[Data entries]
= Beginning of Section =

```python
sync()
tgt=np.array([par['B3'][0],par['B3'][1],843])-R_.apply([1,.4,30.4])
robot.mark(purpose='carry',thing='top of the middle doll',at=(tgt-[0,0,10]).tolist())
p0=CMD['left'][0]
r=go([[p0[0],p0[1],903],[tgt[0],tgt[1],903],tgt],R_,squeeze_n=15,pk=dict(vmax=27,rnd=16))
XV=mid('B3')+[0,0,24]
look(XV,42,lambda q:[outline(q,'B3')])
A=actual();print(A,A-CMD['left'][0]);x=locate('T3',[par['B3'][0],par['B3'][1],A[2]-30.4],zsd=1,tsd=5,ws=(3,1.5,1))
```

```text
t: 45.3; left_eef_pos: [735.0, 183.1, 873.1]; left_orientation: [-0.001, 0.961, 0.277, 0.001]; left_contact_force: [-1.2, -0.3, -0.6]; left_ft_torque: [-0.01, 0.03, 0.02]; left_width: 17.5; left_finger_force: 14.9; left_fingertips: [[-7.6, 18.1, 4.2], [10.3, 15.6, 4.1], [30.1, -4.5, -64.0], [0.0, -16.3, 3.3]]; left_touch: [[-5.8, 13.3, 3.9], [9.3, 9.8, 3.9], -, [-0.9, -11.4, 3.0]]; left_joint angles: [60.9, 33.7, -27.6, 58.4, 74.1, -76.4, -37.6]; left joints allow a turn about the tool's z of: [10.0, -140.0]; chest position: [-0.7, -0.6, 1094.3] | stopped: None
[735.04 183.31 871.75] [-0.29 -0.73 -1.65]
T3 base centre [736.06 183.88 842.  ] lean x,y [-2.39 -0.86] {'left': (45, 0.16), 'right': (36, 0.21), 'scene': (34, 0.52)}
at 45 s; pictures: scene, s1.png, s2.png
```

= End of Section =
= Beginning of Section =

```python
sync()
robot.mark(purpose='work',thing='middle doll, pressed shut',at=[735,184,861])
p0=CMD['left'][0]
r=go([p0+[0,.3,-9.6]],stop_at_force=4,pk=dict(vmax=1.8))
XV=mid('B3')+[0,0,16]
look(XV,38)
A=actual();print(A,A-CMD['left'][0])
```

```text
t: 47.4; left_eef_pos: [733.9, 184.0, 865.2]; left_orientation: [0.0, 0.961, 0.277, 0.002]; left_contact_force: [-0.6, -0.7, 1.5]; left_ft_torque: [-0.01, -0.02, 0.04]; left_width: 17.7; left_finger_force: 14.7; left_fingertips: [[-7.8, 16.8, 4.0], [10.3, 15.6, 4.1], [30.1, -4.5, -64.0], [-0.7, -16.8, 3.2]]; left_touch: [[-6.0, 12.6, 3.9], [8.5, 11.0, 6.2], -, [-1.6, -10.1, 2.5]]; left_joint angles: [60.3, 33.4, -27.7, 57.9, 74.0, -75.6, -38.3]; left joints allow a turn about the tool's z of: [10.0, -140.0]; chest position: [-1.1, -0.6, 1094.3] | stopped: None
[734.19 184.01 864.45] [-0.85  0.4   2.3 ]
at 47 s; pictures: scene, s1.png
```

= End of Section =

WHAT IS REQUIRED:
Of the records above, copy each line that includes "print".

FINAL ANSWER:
A=actual();print(A,A-CMD['left'][0]);x=locate('T3',[par['B3'][0],par['B3'][1],A[2]-30.4],zsd=1,tsd=5,ws=(3,1.5,1))
A=actual();print(A,A-CMD['left'][0])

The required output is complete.